As of 2010, the difference between what states had promised to their public employees and what they had reserved to actually pay for these costs was $1.38 trillion, according to an analysis from the Pew Charitable Trusts. In all, states will have to pay out more than $3 trillion. Audits of the Los Angeles Unified School District estimated that the school system’s future health care benefits costs for retirees would be $5 billion. For the Fresno Unified School District, the costs were predicted to be $1.1 billion – double the district’s annual operating budget.
Critics have suggested that problems faced by pension funds have been overstated, and that the picture is rosier than depicted by the conservative groups in particular that have raised alarms about public pensions.
The Fordham study, The Big Squeeze: Retirement Costs and School-District Budgets, found the most dire situation to be in Philadelphia, where researchers estimated the school district will have to pay $2,361 per pupil on retirement costs by 2020, up from $1,923 at its current level. In a best-case scenario, the system would have to cut classroom instruction by $62.4 million and instructional support by $14.7 million.
“They’re faced with this catastrophic situation,” said Robert Costrell, a pension expert from the University of Arkansas who worked on the analysis. Pennsylvania Gov. Tom Corbett has proposed legislation that would overhaul the state’s pension plan, but it has yet to gain momentum in the legislature. “It’s very surprising,” Costrell said. “There are still some who will bury their heads in the sand.”

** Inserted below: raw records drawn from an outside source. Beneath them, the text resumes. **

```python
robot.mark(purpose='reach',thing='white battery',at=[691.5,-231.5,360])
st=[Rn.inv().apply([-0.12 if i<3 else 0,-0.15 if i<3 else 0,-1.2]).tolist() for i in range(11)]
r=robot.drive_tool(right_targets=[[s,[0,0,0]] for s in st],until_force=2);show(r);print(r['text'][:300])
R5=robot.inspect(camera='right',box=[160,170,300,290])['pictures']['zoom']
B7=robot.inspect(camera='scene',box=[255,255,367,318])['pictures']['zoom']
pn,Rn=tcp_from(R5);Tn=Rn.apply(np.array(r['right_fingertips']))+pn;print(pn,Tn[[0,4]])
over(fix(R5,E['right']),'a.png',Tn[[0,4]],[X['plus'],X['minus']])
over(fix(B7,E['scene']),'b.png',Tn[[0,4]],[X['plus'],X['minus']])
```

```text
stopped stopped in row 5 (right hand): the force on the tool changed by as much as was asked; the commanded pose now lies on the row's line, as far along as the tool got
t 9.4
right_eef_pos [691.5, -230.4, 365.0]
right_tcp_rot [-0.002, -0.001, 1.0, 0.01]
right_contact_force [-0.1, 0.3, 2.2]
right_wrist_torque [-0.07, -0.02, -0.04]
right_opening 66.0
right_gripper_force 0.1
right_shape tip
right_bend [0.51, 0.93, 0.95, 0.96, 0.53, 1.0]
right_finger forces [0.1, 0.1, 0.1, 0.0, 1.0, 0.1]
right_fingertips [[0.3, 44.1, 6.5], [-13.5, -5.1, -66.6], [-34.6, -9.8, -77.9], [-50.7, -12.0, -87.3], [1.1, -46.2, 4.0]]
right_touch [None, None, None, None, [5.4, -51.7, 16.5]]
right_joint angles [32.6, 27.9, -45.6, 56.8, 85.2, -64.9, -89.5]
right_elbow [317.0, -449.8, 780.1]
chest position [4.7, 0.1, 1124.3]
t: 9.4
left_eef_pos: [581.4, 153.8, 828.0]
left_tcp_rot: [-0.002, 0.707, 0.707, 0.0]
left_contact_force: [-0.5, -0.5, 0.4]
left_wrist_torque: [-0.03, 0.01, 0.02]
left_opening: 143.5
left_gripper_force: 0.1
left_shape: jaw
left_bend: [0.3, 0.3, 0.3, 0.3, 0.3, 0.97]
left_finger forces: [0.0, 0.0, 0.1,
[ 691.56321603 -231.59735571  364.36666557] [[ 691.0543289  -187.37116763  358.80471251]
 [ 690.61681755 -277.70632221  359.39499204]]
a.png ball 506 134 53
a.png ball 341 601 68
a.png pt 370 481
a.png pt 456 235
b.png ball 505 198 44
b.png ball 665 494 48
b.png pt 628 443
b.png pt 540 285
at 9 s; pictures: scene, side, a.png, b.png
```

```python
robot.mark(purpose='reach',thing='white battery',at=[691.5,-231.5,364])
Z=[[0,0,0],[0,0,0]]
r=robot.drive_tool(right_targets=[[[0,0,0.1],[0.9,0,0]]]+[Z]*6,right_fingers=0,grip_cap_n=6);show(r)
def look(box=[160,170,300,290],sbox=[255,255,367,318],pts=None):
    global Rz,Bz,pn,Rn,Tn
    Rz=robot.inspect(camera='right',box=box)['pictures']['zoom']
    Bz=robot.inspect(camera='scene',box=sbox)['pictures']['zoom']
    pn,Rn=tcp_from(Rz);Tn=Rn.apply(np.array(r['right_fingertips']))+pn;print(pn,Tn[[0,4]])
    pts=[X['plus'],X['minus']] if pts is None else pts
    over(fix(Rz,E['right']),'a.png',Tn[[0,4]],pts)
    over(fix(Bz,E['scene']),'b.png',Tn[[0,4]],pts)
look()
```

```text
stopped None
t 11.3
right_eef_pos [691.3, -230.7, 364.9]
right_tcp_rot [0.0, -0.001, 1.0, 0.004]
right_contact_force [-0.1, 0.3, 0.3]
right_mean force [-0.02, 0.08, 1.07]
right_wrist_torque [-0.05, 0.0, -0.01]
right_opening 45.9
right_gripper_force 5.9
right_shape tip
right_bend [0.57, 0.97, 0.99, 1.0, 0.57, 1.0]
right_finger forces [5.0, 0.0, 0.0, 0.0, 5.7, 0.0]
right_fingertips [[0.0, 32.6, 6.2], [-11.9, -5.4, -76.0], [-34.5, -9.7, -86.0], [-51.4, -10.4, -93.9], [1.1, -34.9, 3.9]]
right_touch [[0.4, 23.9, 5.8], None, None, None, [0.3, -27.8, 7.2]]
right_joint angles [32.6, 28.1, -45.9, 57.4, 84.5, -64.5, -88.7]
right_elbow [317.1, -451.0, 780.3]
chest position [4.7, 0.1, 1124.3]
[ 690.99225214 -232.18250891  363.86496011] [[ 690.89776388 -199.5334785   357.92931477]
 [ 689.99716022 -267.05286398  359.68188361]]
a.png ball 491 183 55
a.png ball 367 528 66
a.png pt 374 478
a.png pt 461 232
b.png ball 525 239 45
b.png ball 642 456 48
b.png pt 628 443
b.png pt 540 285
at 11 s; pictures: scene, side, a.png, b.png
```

Costrell said he was also surprised by Milwaukee, but pleasantly so. Wisconsin Gov. Scott Walker’s controversial 2011 Budget Repair Bill that significantly weakened labor in the state required employees to contribute to their own pension funds. The legislation also prevented teachers unions from using collective bargaining to determine retiree health benefits. Districts can now determine those on their own. Milwaukee Public Schools will be implementing large changes, including increasing eligibility requirements and reducing subsidies for premiums beginning in July.
The changes will actually drop Milwaukee’s pension costs from $1,029 per student to $845 in 2020, Fordham researchers projected. The cost of retiree health care will rise $248 per pupil in that time to $1,079.
Ohio also recently took steps to address its pension problems. Legislation passed in 2012 will keep retirement costs per pupil fairly constant over the next decade at about $1,200. But the state chose a reform that essentially requires young employees to pay for the pensions and health care of their older, retiring peers.
Costrell noted that if a private company set up a retirement structure like that, it would be forced to forfeit tax benefits because it’s illegal to take money out of the paychecks of younger workers for the benefits of their older peers. “That raises huge issues going forward,” he said.